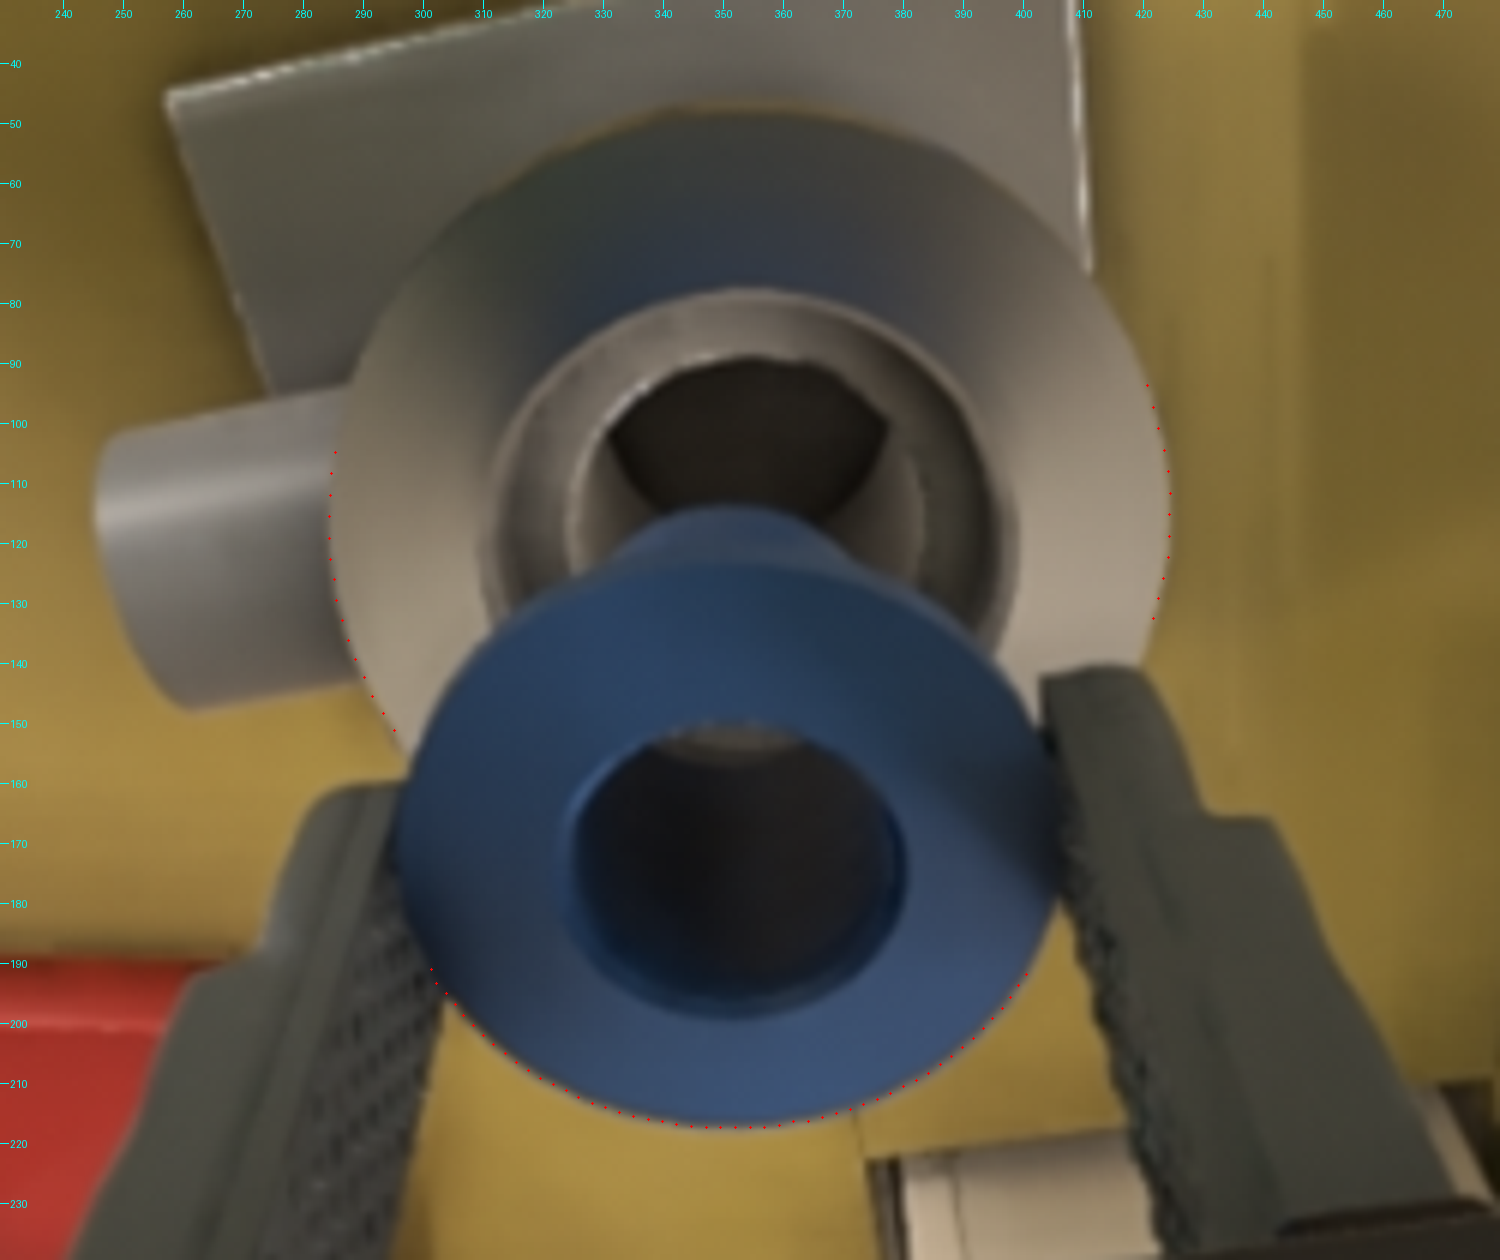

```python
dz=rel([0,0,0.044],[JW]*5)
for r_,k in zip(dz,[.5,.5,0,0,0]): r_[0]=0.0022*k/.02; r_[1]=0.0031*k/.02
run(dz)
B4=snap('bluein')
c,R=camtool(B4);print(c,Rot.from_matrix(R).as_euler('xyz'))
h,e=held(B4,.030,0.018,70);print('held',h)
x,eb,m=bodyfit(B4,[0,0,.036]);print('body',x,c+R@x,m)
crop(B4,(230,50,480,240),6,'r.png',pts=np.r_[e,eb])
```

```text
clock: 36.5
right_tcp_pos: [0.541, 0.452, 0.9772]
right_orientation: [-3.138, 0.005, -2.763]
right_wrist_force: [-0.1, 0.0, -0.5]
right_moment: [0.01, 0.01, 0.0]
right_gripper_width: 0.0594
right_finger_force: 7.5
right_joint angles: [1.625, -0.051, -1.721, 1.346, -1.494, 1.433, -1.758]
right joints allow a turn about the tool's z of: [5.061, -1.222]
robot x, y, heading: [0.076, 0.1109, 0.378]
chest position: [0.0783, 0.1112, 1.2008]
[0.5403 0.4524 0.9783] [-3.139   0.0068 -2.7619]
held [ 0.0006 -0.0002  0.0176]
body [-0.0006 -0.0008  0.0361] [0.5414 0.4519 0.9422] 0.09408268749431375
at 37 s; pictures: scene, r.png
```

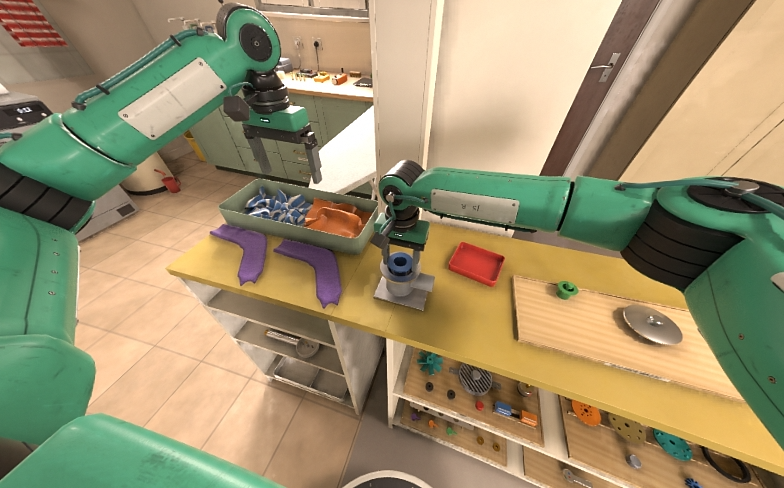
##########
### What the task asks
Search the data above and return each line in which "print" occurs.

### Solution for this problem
c,R=camtool(B4);print(c,Rot.from_matrix(R).as_euler('xyz'))
h,e=held(B4,.030,0.018,70);print('held',h)
x,eb,m=bodyfit(B4,[0,0,.036]);print('body',x,c+R@x,m)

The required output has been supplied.